On my second year locked down, my mother disappeared. No more letters, no more visits, no more commissary. I called home but never got an answer. Soon the number was disconnected. After hassling one of the c.o.’s who knew I was a good kid who got caught out there and killed a nigga the neighbors and even the cops wanted dead, he revealed the truth to me. My mother was arrested. In a state of panic I cried like a bitch and laughed like a madman ’cause I knew my mother, a devout Moslem, the type who kept her head wrapped, walked with a prayer cloth and even stopped to pray at work, would never have violated any law. Upon further investigation I found out her conviction was for transporting drugs. No matter what kind of rumors I heard about the incident I refused to believe them.

Four years later when I was released, the lady next door to our old apartment told me my mother was out of prison and in the hospital. I went straight to her.

“Son,” she told me, “I’m sorry. An inmate from your prison told me if I didn’t bring him some drugs to the prison on my next visit to see you they were gonna hurt you again. They said when you come home I would no longer have a son, I’d have a daughter. I didn’t know what else to do. They told me if I told anyone I’d be attending your funeral. I just needed to see your face before I die. Don’t cry for me son. Allah has a place for me. I cannot live here, these are not my people.” My mother died trying to tell me about my sister. As she lost her life, the words just wouldn’t come out. It took me four weeks to find my sister. She had been adopted by a white family. The agency told me I could not see her. I could not think about getting her back until she’s eighteen. Then only if she wants to come to me.

My mother left a will. In her six years of work in the U.S., combined with the inheritance left by my father, she had managed to save a good piece of money. Even from prison she was able to keep up her life insurance payments somehow. I couldn’t collect any money according to her will until my sister turned eighteen. It was placed in a trust under my sister Efe’s name.

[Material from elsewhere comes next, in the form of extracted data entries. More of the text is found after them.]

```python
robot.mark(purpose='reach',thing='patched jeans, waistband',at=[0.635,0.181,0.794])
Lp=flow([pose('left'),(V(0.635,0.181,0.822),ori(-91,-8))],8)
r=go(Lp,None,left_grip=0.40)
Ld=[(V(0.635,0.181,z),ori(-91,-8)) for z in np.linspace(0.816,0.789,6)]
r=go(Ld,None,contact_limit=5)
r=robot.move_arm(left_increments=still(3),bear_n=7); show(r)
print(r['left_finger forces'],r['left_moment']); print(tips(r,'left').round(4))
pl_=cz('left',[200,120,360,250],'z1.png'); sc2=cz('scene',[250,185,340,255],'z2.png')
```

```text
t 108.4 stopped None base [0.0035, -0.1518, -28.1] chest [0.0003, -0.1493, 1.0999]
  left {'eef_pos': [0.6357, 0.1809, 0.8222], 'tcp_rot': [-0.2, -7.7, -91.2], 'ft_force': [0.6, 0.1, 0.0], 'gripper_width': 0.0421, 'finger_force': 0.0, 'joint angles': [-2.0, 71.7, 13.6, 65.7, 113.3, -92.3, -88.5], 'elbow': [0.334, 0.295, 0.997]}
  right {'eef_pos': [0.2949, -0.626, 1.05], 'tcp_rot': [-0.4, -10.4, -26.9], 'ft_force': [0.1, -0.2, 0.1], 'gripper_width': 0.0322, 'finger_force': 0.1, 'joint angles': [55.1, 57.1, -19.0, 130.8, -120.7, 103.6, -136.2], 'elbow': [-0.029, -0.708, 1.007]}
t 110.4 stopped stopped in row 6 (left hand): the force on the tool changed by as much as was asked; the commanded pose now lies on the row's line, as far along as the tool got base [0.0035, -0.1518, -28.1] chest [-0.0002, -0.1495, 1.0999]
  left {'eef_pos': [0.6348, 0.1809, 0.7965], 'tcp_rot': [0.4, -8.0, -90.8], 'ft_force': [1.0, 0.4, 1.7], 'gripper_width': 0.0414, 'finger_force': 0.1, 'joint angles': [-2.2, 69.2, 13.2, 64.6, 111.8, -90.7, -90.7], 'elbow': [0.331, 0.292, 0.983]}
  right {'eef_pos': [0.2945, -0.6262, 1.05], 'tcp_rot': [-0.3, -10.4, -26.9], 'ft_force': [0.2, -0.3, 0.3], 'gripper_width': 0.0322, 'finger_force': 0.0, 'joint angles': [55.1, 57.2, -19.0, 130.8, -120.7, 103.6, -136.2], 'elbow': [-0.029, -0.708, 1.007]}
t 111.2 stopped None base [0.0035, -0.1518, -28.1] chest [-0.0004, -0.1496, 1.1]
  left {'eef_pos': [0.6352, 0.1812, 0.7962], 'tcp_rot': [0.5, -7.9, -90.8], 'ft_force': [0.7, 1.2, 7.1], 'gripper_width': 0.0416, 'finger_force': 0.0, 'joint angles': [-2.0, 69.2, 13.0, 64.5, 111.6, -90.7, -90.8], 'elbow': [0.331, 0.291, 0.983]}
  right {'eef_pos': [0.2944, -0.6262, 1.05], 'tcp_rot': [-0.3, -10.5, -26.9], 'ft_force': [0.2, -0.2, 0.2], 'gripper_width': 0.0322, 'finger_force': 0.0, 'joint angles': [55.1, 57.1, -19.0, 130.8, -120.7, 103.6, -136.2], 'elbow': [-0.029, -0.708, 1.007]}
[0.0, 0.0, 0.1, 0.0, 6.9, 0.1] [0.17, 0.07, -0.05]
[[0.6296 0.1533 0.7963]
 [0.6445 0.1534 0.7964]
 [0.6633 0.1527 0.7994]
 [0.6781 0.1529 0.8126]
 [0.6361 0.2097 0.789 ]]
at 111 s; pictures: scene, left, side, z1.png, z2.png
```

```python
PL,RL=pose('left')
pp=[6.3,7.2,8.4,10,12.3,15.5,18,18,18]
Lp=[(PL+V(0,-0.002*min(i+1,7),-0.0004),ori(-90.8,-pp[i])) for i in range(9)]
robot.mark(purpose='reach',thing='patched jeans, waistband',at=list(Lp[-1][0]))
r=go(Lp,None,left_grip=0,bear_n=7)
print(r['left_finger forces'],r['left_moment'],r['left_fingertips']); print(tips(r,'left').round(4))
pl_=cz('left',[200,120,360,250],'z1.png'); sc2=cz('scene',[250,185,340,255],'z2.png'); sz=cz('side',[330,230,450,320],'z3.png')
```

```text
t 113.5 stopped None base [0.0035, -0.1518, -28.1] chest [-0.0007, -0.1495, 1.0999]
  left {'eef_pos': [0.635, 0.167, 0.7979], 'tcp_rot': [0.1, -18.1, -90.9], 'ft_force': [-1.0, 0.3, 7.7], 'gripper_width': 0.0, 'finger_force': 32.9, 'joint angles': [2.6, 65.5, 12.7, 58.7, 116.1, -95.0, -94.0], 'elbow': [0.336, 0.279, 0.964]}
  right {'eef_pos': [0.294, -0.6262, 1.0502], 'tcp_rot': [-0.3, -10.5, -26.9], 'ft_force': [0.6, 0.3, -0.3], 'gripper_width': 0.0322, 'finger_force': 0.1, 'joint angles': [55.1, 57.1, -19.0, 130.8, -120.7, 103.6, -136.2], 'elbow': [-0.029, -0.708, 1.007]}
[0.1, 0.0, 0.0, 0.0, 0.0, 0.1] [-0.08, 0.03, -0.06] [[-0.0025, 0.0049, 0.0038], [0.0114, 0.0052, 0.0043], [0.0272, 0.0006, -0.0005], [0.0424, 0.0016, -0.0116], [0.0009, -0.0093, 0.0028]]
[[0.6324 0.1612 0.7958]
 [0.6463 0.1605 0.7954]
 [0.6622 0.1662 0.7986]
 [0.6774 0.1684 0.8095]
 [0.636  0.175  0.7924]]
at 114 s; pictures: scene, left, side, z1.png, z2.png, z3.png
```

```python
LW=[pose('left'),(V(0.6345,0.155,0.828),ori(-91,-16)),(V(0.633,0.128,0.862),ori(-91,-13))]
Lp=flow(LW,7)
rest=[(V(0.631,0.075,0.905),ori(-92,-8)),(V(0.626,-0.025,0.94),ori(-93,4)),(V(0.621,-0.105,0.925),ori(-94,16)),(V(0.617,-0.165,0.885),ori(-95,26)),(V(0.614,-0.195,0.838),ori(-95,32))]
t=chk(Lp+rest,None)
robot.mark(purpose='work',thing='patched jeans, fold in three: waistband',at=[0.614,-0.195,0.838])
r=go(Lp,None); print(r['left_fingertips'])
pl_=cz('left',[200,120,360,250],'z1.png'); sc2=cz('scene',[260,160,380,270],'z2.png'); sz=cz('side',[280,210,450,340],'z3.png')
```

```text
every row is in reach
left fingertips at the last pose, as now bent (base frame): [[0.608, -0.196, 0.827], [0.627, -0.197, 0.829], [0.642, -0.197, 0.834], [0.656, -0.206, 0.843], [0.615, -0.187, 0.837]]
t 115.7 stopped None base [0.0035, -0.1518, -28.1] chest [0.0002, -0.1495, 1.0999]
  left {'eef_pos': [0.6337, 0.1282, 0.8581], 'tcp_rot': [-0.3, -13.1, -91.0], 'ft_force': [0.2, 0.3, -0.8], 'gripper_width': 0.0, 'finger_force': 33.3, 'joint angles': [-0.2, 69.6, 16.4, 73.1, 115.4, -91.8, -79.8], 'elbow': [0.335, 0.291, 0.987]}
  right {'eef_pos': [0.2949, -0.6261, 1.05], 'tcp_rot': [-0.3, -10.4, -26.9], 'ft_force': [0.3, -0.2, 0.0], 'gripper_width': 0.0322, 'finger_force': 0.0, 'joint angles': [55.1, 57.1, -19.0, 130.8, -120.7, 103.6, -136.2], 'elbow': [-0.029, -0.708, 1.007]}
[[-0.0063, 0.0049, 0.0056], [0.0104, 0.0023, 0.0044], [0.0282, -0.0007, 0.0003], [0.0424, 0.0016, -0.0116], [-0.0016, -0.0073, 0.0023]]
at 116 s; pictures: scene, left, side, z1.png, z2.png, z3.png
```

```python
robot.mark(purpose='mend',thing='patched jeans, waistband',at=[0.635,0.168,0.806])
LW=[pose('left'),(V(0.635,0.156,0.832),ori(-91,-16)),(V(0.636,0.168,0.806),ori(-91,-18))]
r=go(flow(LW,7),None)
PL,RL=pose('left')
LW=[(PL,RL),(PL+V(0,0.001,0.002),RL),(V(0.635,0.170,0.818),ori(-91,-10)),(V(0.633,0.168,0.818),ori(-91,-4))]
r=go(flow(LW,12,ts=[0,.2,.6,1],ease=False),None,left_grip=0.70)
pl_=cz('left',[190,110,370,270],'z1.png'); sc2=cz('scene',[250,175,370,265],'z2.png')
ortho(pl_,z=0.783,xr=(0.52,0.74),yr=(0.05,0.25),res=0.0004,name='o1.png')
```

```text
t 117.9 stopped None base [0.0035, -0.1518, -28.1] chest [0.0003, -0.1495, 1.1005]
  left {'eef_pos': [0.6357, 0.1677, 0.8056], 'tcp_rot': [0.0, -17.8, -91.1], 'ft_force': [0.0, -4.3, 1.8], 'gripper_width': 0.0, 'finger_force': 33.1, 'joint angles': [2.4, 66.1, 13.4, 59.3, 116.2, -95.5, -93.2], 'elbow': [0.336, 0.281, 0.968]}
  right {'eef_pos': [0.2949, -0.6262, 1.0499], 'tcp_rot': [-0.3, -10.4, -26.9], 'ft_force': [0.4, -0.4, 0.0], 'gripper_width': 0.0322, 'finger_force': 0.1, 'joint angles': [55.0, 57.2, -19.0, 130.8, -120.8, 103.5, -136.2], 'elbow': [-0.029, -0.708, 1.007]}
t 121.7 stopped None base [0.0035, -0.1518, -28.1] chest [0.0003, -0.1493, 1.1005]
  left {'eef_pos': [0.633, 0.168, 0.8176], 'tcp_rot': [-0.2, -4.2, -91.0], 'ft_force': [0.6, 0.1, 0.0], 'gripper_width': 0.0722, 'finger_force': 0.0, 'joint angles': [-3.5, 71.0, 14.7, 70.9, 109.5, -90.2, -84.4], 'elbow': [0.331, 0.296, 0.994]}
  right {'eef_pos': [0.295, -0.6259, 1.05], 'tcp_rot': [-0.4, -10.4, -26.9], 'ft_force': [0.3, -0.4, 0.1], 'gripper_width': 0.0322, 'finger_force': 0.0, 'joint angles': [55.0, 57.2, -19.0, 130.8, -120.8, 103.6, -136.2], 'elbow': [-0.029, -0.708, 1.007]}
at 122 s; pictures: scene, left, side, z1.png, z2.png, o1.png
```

After my release I searched for work for six months. The one line they
gave me on every job application to explain—“Have you ever been convicted of a felony? If so, please explain”—didn’t work out. How do you explain murder? It just runs people and employers away.

The man who took me in when I was jobless and homeless has been like a father to me. For that he has my eternal loyalty. In my youth I was taught that if someone saves your life, you owe them your life.

With steady work, good money in my pocket, a roof over my head, and all the things a man needs to be more than invisible in this world, I stand firm on my two feet. You cannot teach me to be a man. You may know a lot, but you know nothing about that.

I’m drawn to you Souljah. I hope you know how to take this. You remind me of my mother. There is something so pure about you, so beautiful. I respect your mind, your body, the whole package. If I could possess you I know my mother would smile down on me. But could you think about me and you instead of the whole world? Could you think about me?

Bilal Odé

October 1993

Midnight,

I’m sorry about your momma. During the months that we spent together I noticed how sometimes you would be so alive and talkative. Then suddenly you’d fall into a strange silence. I figured there was a very personal story behind that silence. In time I told myself you might confide in me.